容承曾有心仪的女子如何?有过婚约又如何?她所在乎的从不是这些曾经的过往,而是当下和以后。
只要能保全自己,保全母亲,其它的她什么都不在乎。
“对了。”江瑾瑜忽然想起她方才收在袖中的那只假耗子,“这是你的婢女落下的,现在物归原主。”
她将那只耗子放进李静雨手中,原以为李静雨早已知道这是假的,不会怕,江瑾瑜只是想给她一个警告,可没成想震耳欲聋的叫声,差点刺穿她的耳膜。
“耗子……耗子……拿走别给我!”她最怕耗子,才会用耗子来吓唬江瑾瑜。
她把那只假耗子扔得老高,那耗子在空中转了个圈,又砸在了李静雨的脑袋上,李静雨吓得大惊失色,汗毛都立起来,她胡乱的抓着她的头发,发簪落地,整齐的发髻变得凌乱不堪。
还不见耗子掉下来,她在原地蹦了两下,又弯腰,又晃脑袋,双手还不停地蹭着衣服,就仿佛触碰过耗子皮毛的每一个地方都不能要了一般。
直到丫鬟和她说:“小姐在地上,没在头上。”
她回头看到那耗子掉在了她身后,转而又大叫。
“水,水,给我水。”她惊慌失措,全然没了大家闺秀该有的样子,“我要水!我要洗手,我要沐浴,快给我水!”

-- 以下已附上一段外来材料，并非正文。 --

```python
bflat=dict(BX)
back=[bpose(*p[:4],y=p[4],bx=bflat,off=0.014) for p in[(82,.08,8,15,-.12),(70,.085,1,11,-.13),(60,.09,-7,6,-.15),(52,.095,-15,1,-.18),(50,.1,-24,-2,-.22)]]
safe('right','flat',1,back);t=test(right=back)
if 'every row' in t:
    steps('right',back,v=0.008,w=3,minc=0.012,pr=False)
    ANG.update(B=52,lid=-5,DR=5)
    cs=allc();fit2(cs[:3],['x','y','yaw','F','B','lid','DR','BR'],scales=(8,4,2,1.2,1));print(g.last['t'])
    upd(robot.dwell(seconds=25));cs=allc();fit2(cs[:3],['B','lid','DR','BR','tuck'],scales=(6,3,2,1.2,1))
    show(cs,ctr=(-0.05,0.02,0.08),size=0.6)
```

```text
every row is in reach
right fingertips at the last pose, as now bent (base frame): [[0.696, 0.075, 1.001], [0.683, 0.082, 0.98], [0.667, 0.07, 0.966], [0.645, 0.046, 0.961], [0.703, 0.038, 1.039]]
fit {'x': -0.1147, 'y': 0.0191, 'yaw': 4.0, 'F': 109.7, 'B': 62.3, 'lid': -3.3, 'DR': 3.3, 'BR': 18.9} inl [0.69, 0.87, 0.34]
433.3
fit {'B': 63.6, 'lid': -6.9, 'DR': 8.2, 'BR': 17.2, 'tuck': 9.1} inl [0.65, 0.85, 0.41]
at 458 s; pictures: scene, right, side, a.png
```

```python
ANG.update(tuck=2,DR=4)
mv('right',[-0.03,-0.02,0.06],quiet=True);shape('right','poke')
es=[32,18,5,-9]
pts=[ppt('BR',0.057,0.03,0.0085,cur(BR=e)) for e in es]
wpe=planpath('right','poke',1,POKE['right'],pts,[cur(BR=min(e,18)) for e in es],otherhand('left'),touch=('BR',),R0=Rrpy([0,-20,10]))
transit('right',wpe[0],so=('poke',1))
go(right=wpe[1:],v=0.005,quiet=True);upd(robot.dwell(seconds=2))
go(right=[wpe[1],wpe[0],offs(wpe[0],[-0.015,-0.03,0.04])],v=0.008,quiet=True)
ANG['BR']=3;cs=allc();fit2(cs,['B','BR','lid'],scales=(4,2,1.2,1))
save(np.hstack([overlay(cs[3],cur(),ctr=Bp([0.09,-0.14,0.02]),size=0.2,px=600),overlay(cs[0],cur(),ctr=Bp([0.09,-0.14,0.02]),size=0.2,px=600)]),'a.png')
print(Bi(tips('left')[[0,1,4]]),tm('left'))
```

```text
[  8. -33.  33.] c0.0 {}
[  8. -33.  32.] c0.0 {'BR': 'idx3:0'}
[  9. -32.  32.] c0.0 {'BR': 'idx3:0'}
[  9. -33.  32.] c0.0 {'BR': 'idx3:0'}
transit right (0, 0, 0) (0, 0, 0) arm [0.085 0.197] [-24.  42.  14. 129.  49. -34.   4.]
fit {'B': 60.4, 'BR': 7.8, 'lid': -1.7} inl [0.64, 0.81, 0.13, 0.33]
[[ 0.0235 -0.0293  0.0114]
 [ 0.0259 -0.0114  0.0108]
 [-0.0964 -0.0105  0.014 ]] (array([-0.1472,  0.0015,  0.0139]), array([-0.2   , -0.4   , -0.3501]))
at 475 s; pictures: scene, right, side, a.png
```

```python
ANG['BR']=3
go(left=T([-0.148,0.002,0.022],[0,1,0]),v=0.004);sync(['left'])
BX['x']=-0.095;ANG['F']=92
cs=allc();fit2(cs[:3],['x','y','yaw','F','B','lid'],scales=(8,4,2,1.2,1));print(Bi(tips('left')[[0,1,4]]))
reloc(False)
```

鸣娟忍不住偷笑,就这脑袋还敢出来害人,这不就把自己给折进去了。
御花园里哪能立时就打来洗手的水,李静雨慌乱中用茶去洁手,可谁成想那是刚煮好,滚烫的茶。
“啊……”又是一声惨叫。
立时白嫩嫩的手背立刻起了一片水灵灵的大泡,密密麻麻叫人见了顿生恶心。
这下动静闹得老大,也惊动了太医。
“王妃您别为这样的人生气,不值得,她就是嫉妒,吃不着葡萄说葡萄酸。”
那边李静雨又是惨叫又是哀嚎,江瑾瑜只向着前面一大片栀子花走去。
她表现得太明显,就连鸣娟就看出来了她喜欢容承。
“我没跟她一般见识。”江瑾瑜不以为意,“她入不了王爷的眼。”
她倒是没觉得这位容承表妹会威胁到她的地位,只不过平白冒出来恶心人罢了。
她如今忧心的是她和容承的关系,与他成婚到现在也有二十日了,可他们之间还是没有任何进展,到底是名不正言不顺,落人口实,才会有一些小人以此耀武扬威,拿来做文章。